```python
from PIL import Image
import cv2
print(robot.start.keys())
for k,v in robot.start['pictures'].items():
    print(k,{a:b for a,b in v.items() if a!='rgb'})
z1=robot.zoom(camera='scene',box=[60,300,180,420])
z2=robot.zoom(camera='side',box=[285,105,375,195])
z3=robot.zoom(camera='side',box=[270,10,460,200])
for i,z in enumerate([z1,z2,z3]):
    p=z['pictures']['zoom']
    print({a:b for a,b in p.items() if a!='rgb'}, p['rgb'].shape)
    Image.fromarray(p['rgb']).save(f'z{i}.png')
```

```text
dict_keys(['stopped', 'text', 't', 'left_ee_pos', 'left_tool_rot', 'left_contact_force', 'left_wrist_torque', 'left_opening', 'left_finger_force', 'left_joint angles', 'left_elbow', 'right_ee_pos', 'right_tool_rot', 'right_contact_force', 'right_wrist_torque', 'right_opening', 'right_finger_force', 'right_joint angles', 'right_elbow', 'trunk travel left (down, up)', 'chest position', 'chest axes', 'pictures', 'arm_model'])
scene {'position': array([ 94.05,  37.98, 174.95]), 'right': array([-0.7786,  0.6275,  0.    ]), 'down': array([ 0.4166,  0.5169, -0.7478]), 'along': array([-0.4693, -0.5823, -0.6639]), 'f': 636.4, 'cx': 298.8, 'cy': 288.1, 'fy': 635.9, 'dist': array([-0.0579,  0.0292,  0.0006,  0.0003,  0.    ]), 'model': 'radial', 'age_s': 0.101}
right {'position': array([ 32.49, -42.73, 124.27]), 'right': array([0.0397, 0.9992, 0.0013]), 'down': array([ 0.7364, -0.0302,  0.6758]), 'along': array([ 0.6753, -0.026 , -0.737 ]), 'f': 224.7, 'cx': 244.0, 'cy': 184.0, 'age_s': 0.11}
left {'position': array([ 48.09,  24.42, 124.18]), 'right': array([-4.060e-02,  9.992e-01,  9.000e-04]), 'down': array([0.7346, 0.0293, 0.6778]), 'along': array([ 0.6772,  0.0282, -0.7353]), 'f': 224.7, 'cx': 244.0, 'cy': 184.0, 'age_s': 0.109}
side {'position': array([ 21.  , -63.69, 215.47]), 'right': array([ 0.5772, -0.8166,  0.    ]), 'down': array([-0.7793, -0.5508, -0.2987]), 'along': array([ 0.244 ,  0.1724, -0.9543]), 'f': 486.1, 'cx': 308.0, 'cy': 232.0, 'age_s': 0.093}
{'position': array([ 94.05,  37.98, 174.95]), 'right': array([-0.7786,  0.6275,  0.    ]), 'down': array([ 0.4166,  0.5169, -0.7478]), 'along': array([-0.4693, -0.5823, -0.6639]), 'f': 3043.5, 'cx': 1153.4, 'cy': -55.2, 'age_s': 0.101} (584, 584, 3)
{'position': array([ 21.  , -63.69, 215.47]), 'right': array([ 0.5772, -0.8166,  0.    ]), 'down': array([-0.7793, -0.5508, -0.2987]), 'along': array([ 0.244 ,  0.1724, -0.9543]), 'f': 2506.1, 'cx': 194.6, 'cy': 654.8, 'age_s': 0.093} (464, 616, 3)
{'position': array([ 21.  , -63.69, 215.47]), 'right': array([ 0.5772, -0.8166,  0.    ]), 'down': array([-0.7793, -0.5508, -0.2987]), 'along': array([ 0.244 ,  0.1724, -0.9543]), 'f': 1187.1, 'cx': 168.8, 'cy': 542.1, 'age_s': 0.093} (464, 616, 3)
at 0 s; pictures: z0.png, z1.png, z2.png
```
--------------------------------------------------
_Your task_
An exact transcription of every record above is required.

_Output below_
```python
from PIL import Image
import cv2
print(robot.start.keys())
for k,v in robot.start['pictures'].items():
    print(k,{a:b for a,b in v.items() if a!='rgb'})
z1=robot.zoom(camera='scene',box=[60,300,180,420])
z2=robot.zoom(camera='side',box=[285,105,375,195])
z3=robot.zoom(camera='side',box=[270,10,460,200])
for i,z in enumerate([z1,z2,z3]):
    p=z['pictures']['zoom']
    print({a:b for a,b in p.items() if a!='rgb'}, p['rgb'].shape)
    Image.fromarray(p['rgb']).save(f'z{i}.png')
```

```text
dict_keys(['stopped', 'text', 't', 'left_ee_pos', 'left_tool_rot', 'left_contact_force', 'left_wrist_torque', 'left_opening', 'left_finger_force', 'left_joint angles', 'left_elbow', 'right_ee_pos', 'right_tool_rot', 'right_contact_force', 'right_wrist_torque', 'right_opening', 'right_finger_force', 'right_joint angles', 'right_elbow', 'trunk travel left (down, up)', 'chest position', 'chest axes', 'pictures', 'arm_model'])
scene {'position': array([ 94.05,  37.98, 174.95]), 'right': array([-0.7786,  0.6275,  0.    ]), 'down': array([ 0.4166,  0.5169, -0.7478]), 'along': array([-0.4693, -0.5823, -0.6639]), 'f': 636.4, 'cx': 298.8, 'cy': 288.1, 'fy': 635.9, 'dist': array([-0.0579,  0.0292,  0.0006,  0.0003,  0.    ]), 'model': 'radial', 'age_s': 0.101}
right {'position': array([ 32.49, -42.73, 124.27]), 'right': array([0.0397, 0.9992, 0.0013]), 'down': array([ 0.7364, -0.0302,  0.6758]), 'along': array([ 0.6753, -0.026 , -0.737 ]), 'f': 224.7, 'cx': 244.0, 'cy': 184.0, 'age_s': 0.11}
left {'position': array([ 48.09,  24.42, 124.18]), 'right': array([-4.060e-02,  9.992e-01,  9.000e-04]), 'down': array([0.7346, 0.0293, 0.6778]), 'along': array([ 0.6772,  0.0282, -0.7353]), 'f': 224.7, 'cx': 244.0, 'cy': 184.0, 'age_s': 0.109}
side {'position': array([ 21.  , -63.69, 215.47]), 'right': array([ 0.5772, -0.8166,  0.    ]), 'down': array([-0.7793, -0.5508, -0.2987]), 'along': array([ 0.244 ,  0.1724, -0.9543]), 'f': 486.1, 'cx': 308.0, 'cy': 232.0, 'age_s': 0.093}
{'position': array([ 94.05,  37.98, 174.95]), 'right': array([-0.7786,  0.6275,  0.    ]), 'down': array([ 0.4166,  0.5169, -0.7478]), 'along': array([-0.4693, -0.5823, -0.6639]), 'f': 3043.5, 'cx': 1153.4, 'cy': -55.2, 'age_s': 0.101} (584, 584, 3)
{'position': array([ 21.  , -63.69, 215.47]), 'right': array([ 0.5772, -0.8166,  0.    ]), 'down': array([-0.7793, -0.5508, -0.2987]), 'along': array([ 0.244 ,  0.1724, -0.9543]), 'f': 2506.1, 'cx': 194.6, 'cy': 654.8, 'age_s': 0.093} (464, 616, 3)
{'position': array([ 21.  , -63.69, 215.47]), 'right': array([ 0.5772, -0.8166,  0.    ]), 'down': array([-0.7793, -0.5508, -0.2987]), 'along': array([ 0.244 ,  0.1724, -0.9543]), 'f': 1187.1, 'cx': 168.8, 'cy': 542.1, 'age_s': 0.093} (464, 616, 3)
at 0 s; pictures: z0.png, z1.png, z2.png
```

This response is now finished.